“Maybe. But I won’t risk our friendship for such a small thing. So, healthy or unhealthy, that’s what it is.”
We walk in silence for some time.
“Look, I might not be the best person to talk about maintaining friendships, but I do know that lying or hiding isn’t the best thing. That’s what they say in books.”
“You’ve read books on relationships?”
“Yeah. Back in college. From Five Love Languages to Men Are From Mars Women Are From Venus.”
My eyes widen as I hear him say that. “You liked that book?”
“Men Are From Mars? Ugh! No. I painfully realized that these books can’t prepare you for shit. You need to understand the person in front of you. That’s more important.”
“Oh, thank heavens. My ex quoted this book every time. And Jesus! How I hated it. I haven’t even read it. I hate it just because of him.”
“Well, good that I don’t like it then.”
“Yup. Or our date would end right here, right now.”
And just like that, things became more comfortable. We talked of books we like and hate, and movies we like and hate. Surprisingly, our tastes match to some extent and we’ve walked for almost an hour without even realizing it. I’m glad I wore comfortable footwear.
“It’s late,” he says. “Shall I drop you home?”
I nod and we hail a cab. I feel good about him. Other than his smile, I also like his taste in books and movies, which also shows his clarity of thought.
We reach Gabs’ building. “Wow. This is a nice place.”
“I’m a guest here. It’s my friend’s. I couldn’t afford this if I sold my kidneys.”
He chuckles and steps closer to me. “Well, I had a good time,” he whispers into my ear.
I feel his breath on my ear and neck. His face is so close to mine. I look up. “So did I.”
He bends lower and hovers his lips just above mine, holding me by the shoulders. I don’t stop him and I don’t move a muscle. Instead, I close my eyes.
He presses his lips against mine, his hands moving to my back and pulling me closer. My arms are wrapped around his back. I feel the kiss, physically, but it doesn’t cause my heart to beat faster. It doesn’t send tingles down my spine. It doesn’t make me want him in my bed. In short, it’s nothing like that night. And as my mind goes back to that kiss with Gabs, it sends my pulse on an overdrive. My heart feels like it’s punching my ribcage.

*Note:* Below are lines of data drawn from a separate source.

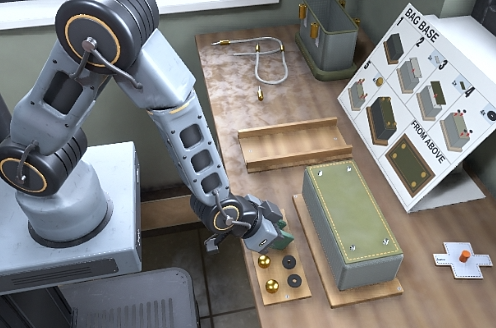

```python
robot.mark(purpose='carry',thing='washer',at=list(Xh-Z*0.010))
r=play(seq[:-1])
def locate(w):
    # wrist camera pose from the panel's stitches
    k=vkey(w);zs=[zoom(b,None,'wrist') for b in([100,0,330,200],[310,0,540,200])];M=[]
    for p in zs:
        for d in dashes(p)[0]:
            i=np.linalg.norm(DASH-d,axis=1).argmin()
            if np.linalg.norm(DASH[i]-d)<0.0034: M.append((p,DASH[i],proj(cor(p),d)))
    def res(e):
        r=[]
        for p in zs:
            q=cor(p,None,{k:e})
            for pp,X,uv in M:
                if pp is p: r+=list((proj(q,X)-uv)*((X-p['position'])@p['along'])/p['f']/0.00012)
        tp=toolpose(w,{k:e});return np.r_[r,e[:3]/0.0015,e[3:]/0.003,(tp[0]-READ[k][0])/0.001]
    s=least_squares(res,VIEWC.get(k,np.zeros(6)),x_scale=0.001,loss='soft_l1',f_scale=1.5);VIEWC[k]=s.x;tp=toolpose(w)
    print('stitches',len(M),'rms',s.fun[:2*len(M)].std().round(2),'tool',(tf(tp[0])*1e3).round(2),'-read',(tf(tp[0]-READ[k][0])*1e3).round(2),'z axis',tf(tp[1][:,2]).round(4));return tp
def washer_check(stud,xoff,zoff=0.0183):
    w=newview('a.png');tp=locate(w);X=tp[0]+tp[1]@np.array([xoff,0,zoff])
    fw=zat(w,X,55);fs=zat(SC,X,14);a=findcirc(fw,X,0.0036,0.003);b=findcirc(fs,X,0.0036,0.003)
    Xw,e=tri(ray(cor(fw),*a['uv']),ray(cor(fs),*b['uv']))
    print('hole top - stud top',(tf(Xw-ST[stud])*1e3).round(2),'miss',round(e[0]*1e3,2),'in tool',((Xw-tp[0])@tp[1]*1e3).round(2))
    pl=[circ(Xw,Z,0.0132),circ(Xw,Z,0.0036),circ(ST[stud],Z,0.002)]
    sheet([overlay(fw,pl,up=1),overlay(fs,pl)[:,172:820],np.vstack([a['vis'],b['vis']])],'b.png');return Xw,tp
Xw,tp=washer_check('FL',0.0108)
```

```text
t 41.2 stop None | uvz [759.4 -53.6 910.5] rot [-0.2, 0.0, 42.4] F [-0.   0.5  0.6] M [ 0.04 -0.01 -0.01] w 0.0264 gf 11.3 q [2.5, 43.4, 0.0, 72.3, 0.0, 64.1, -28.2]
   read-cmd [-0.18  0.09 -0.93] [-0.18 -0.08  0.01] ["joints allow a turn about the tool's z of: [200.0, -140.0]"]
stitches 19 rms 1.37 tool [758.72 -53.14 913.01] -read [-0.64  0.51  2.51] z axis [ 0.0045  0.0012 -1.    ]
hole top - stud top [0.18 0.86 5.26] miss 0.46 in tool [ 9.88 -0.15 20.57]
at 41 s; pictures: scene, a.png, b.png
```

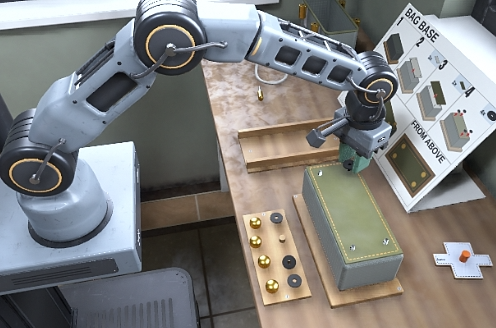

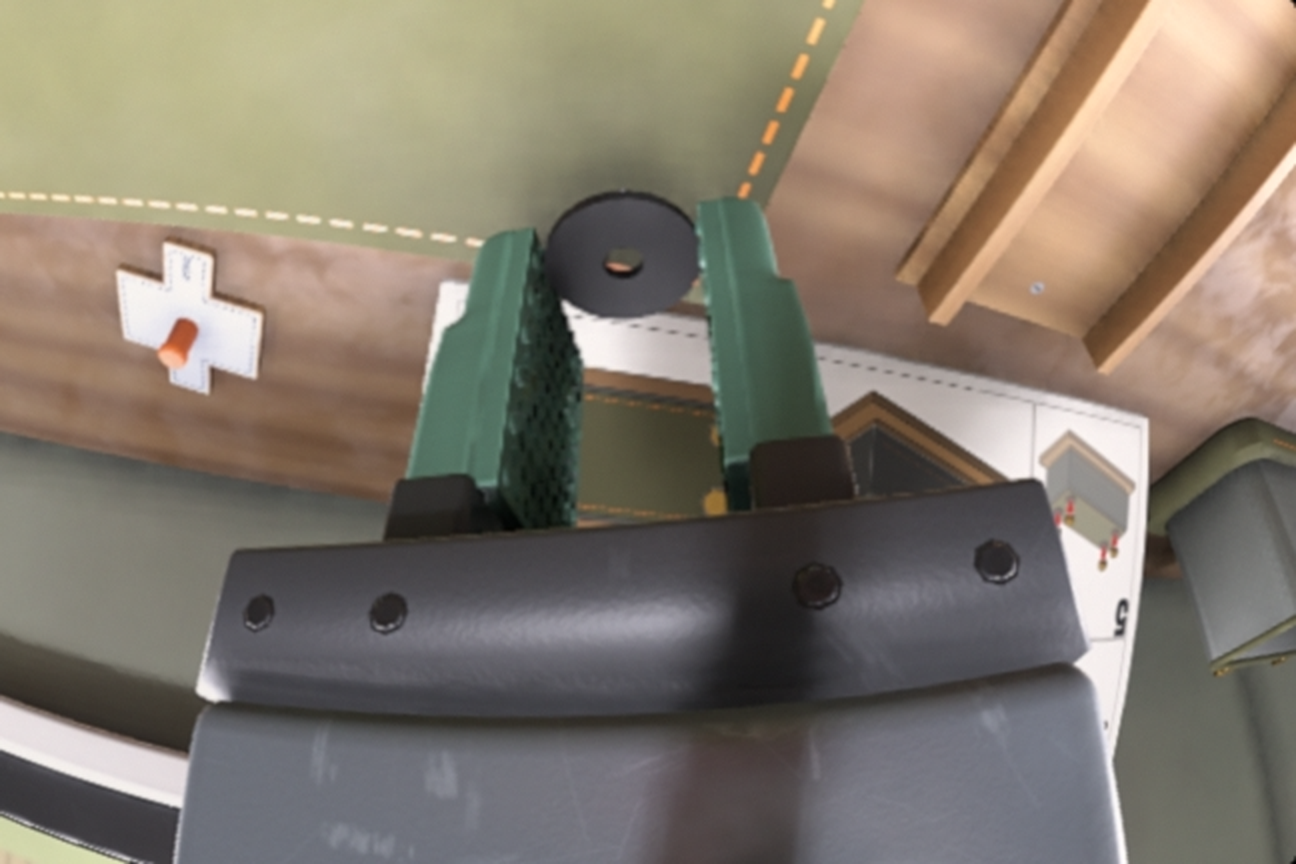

I step back. “Hey, I’m sorry, Clark. I… um… have an early morning tomorrow.” As I say it, I realize tomorrow’s Sunday. “With a friend. For shopping. So, I’ll see you around. Okay? G’nite.”
He lifts his hands and steps away from me, an abashed look on his face. “Shit! I’m sorry, Nora. I thought you wanted it.”

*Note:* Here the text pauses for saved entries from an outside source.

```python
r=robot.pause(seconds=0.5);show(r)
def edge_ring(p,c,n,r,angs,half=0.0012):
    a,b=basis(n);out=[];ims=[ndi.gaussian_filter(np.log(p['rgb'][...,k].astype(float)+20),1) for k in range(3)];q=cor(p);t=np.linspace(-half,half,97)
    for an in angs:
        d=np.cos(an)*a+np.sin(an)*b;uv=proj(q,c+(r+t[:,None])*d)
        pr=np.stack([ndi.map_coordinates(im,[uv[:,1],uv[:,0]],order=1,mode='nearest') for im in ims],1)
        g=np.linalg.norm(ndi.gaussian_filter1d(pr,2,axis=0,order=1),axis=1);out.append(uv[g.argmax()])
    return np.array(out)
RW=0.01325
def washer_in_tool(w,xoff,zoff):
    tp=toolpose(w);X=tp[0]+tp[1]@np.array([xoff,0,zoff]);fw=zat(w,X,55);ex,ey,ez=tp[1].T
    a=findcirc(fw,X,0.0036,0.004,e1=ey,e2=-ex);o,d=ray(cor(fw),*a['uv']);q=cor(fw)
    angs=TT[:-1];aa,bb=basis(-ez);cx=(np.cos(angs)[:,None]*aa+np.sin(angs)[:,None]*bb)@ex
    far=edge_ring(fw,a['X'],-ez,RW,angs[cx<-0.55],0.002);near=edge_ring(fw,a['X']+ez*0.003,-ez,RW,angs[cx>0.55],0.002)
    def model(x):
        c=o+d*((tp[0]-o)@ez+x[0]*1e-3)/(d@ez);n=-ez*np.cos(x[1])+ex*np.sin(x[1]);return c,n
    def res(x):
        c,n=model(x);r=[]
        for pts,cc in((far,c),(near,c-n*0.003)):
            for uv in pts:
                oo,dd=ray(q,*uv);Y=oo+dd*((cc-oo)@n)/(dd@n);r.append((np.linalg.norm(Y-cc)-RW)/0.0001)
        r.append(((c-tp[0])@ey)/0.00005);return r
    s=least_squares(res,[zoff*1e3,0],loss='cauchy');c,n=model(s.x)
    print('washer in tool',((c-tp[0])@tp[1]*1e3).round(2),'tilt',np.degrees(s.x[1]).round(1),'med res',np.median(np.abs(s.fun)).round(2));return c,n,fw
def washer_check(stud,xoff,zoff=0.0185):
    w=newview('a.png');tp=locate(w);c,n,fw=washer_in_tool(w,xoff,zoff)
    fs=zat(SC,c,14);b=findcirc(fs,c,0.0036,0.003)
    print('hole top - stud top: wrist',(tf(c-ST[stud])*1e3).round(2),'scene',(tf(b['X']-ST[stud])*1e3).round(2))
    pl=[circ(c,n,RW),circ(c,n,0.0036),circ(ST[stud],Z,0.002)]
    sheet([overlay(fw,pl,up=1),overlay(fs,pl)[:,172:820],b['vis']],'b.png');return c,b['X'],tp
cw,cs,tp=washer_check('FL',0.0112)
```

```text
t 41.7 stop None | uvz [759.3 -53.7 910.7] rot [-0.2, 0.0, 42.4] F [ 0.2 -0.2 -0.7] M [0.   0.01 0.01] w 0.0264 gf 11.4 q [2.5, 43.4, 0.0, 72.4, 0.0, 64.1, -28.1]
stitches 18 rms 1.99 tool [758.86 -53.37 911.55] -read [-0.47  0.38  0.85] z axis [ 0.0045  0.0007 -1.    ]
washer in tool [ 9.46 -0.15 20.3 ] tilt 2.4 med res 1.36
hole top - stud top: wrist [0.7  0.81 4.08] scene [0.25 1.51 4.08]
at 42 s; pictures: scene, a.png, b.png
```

“I did. But… then I remembered my… um… early morning thing.”
He nods. “Maybe you should talk it out with your friend. My guess is you can’t forget that kiss. G’nite and I hope you sort out whatever it is between you guys soon. Call me if you still want to see me after you’ve worked out things with him. Take care.”
He gets into a waiting cab and goes away, leaving me standing there, my mouth half open, trying to process what he just said.

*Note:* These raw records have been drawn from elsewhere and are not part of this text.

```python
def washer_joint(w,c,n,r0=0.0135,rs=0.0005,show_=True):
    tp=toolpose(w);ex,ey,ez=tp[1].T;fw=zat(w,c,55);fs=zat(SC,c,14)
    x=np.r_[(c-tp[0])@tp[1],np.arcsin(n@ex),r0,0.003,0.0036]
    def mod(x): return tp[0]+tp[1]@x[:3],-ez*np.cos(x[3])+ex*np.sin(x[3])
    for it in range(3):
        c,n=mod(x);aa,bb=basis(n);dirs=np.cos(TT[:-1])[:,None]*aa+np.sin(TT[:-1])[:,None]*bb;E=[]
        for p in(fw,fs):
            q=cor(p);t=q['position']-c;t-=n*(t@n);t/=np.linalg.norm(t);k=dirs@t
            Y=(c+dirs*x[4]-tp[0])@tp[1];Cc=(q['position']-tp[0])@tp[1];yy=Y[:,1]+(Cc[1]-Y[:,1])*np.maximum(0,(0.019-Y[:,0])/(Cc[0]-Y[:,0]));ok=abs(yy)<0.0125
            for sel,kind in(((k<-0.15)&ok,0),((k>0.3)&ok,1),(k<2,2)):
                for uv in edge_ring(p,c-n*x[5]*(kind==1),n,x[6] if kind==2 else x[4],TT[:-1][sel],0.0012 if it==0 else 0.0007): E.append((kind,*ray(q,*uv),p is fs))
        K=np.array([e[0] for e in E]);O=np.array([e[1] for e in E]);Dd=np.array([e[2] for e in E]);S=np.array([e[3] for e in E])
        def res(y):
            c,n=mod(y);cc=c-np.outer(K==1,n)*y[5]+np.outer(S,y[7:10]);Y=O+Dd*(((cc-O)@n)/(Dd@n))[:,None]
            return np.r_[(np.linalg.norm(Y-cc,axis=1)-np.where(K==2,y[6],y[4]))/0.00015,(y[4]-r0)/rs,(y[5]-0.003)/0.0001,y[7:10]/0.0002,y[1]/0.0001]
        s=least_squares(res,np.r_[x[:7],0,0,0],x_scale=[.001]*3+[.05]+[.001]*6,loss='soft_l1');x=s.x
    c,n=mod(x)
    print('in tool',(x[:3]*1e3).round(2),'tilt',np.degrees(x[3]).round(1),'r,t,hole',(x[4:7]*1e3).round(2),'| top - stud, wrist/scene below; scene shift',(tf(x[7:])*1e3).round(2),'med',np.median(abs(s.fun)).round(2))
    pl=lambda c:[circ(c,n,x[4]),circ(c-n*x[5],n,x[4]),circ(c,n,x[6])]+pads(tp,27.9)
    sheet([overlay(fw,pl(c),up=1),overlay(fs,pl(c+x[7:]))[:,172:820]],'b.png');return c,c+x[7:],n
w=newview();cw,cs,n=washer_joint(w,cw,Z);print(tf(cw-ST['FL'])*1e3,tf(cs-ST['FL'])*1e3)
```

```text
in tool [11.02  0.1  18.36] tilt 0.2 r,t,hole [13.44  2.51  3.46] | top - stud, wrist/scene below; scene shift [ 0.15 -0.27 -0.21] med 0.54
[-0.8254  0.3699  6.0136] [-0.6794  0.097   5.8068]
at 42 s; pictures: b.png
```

Embarrassment slowly gives way to anger. How dare he suggest it was me at fault? He can’t kiss for shit and he thinks it’s because of something else. How can he judge me, or Gabs, or our friendship?
Dumbass. He doesn’t know shit about us. As if he’s some therapist or something, telling me what to do.
I stomp away inside the gates, giving a stiff wave to Jenkins and making a beeline for the elevator.
Once inside, I take out my phone and begin posting something about dentists and entitled aholes.
“You’re still up? Date didn’t go well?”
“It did. We just had some hot, steamy sex. You wouldn’t know.”